Hakkımızda | CRI  Hakkında | Eski Versiyonumuz
 
Türkler'den Çin'e Bakış | Ekonomi, Bilim ve Sağlık | Xinjiang | Çin Ansiklopedisi
Ana sayfa | Haber & Gündem | Kültür & Sanat | Yaşam Panoraması | Spor | Çin'i Gezelim | Çince Öğreniyoruz | Sanal Türk-Çin Dostluk Kulübü | Ankara Radyosu

Melda Mutafoğlu: " Çince, biraz zor bir dil ama, emek verince, vakit verince oluyor."

(GMT+08:00) 2008-05-12 12:33:23 cri

Bu sabah mutluluğa aç pencereni

Bir güzel arın dünkü kederinden

Bahar geldi bahar geldi güneşin doğduğu yerden

Diye müjdelemiş baharı, Ataol Behramoğlu, " Bahar Şiiri" adlı eserinde. Bahar en sevdiğim mevsim olduğu için mi bilemem ama, bu müjdeyi, güzel şiirden alıntı yaparak sizlerle paylaşmak istedim bugün ki programımızda. Bugün bahar kadar hoş birí konuğum. Sayın Melda Mutafoğlu'na programımıza hoş geldiniz diyorum.

CRI- Sohbetimize, kendinizi tanıtmanızla başlayalım istiyorum. Kimdir Melda Mutafoğlu?

Melda Mutafoğlu- Hoş bulduk. Ben, 1978 Kırklareli doğumluyum, ailem Trakyalı. Eğitim için İstanbul'a geldim. İTÜ Endüstri Mühendisliğinden 1999 senesinde mezun oldum. Daha sonra İngiltere'de management mastırı yaptım bir sene. Daha sonra da, Ernst & Young'da yönetim danışmanlığı yaptım. Son üç buçuk senedir de, tekstil sektöründe Yargıcı'da çalışıyordum. Sonra birden aklıma esti, Çin'e geldim.

CRI- Çin'e geliş amacınız neydi? Ne kadar süredir Beijing'desiniz?

M.M.- Çin'e üç ay önce geldim. Dil öğrenmek için geldim. Bundan evvel de, bir buçuk sene önce, Türkiye'de, Çince öğrenmeye başlamıştım. Bunda şirketimin çok ısrarı olmuştu. Buraya satın almaya geliyordum, yılda üç defa, iki- üç hafta Çin'de kalıyordum. Dediler ki, ben dil öğrenmeye çok meraklıyım, o sıralarda Rusça öğreniyordum. "Çince de öğren, bize çok faydası olur" dediler. Peki dedim, başlayayım bir şekilde. Çok sevdim dili.
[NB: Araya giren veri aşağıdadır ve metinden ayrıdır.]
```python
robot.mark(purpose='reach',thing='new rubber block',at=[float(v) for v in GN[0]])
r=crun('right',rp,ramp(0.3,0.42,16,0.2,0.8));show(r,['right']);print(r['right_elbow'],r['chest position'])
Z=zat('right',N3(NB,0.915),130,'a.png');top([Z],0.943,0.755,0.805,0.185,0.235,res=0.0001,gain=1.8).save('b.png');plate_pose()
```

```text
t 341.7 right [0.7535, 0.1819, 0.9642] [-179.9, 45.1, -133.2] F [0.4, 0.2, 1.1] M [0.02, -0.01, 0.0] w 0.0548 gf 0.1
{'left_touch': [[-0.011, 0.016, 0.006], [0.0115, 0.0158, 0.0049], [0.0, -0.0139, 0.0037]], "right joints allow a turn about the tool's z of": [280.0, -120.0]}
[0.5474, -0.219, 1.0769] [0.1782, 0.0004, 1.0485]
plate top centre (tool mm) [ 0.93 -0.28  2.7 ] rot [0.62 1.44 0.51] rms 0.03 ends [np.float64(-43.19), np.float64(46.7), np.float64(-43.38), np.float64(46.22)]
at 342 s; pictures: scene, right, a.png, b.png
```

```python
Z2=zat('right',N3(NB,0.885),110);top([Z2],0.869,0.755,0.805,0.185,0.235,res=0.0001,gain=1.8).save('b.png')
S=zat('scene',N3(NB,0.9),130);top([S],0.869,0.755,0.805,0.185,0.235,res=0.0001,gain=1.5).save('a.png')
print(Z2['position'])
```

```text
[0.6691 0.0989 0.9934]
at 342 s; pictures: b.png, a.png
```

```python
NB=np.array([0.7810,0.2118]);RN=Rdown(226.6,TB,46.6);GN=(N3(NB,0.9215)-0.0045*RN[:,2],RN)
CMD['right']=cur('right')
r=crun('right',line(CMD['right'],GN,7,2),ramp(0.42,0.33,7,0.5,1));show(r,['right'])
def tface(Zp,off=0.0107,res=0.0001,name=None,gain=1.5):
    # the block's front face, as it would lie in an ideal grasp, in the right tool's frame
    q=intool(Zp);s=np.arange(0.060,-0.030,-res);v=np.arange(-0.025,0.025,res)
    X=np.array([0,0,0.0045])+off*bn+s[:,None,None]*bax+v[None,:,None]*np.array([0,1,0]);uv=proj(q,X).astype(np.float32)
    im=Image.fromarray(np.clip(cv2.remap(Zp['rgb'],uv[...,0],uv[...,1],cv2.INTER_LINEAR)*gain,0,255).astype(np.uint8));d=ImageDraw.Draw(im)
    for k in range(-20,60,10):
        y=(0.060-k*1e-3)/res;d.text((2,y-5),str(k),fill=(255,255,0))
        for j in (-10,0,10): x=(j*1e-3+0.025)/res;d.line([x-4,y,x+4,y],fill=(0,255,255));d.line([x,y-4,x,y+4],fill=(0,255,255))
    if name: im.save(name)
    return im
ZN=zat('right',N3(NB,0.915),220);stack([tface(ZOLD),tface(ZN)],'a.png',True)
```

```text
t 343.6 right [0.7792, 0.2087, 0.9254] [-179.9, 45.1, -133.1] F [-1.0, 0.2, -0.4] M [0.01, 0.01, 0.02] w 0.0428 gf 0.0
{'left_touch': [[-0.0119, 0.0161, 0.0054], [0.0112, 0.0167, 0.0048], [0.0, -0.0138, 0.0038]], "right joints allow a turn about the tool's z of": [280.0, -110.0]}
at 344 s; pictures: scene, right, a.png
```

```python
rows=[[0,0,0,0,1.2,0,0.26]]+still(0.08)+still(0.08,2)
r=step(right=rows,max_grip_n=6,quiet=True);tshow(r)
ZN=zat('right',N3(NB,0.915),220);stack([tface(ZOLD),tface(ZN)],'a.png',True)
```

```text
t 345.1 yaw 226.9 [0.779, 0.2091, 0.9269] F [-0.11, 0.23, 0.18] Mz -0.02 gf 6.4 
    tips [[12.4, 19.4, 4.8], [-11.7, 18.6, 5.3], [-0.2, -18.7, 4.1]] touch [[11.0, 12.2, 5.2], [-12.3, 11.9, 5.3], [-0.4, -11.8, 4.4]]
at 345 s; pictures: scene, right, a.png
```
Bir sene Türkiye'de güzel, güzel çalıştım, epey sıkı bir şekilde. Sonra baktım Çince, Çin'e gelmeden olmayacak bir dil. Hani buraya gelip, bir şekilde pratik yapmam gerekiyor. Telaffuzu çok zor bir dil. O yüzden dedim kalkayım, geleyim. O arada nasıl olacak, nasıl edecek derken, şirketten ayrılıp, gelme kararı oldu. Bir takım radikal kararlar aldıktan sonra, kendimi Çin'de buldum. Altı aylık bir program düşündüm. Çünkü, kendimi ona göre motive ettim açıkçası. Burada da altı ayda yapabileceğim kadar Çinceyi – Çince, gerçi zor bir dil ama- altı ayda ne kadar geliştirebilirsem, onu geliştirmeyi düşünüyorum. Şimdilik çok iyi gidiyor. Çok memnunum hayatımdan.

CRI- Peki, Çince zor bir dil dediniz. Daha önce öğrendiğiniz dillerden farkı nedir Çincenin?

M.M.- Farkı nedir? Şimdi ben, Türkçenin dışında, İngilizce, Rusça, biraz Almanca konuşuyorum ve Çinceye başladım. Rusçayla karşılaştırdığımda en yakın, Rusçanın grameri çok zor. Fakat Çince de, öyle bir gramer bulmadım açıkçası. Çok basit bir gramer gibi geldi. Hani, gramer yok gibi bir şey. Fakat Çincenin, tabii yazması çok zor. Telaffuzu çok zor. Bir kelimeden, bir tonundan onlarca var. O yüzden çok fazla dinlemek gerekiyor, ülkede kesinlikle bulunmak gerekiyor, dil öğrenmek için. Belki diğer dilleri, Türkiye'de de öğrenebilirsiniz. Güzel kurslara gidip, pratik yapıp, o ülkeye ara sıra gidip. Ama Çince, öyle bir dil değil. Gerçekten burada yaşamak lazım. Hatta, Çinliler bile birbirlerini anlamıyorlar, onu düşününce, açıkçası gerçekten hani standart Çinceyi,- Beijing'e de o yüzden geldim- Putonghua, standart dili öğreneyim diye. İyi ki de öyle yapmışım diyorum. Çünkü, ara sıra böyle, bazı şehirlere seyahatlerim oluyor. Herkes beni daha çok anlıyor. Ben de insanları daha rahat anlayabiliyorum. Biraz zor bir dil ama, emek verince, vakit verince oluyor.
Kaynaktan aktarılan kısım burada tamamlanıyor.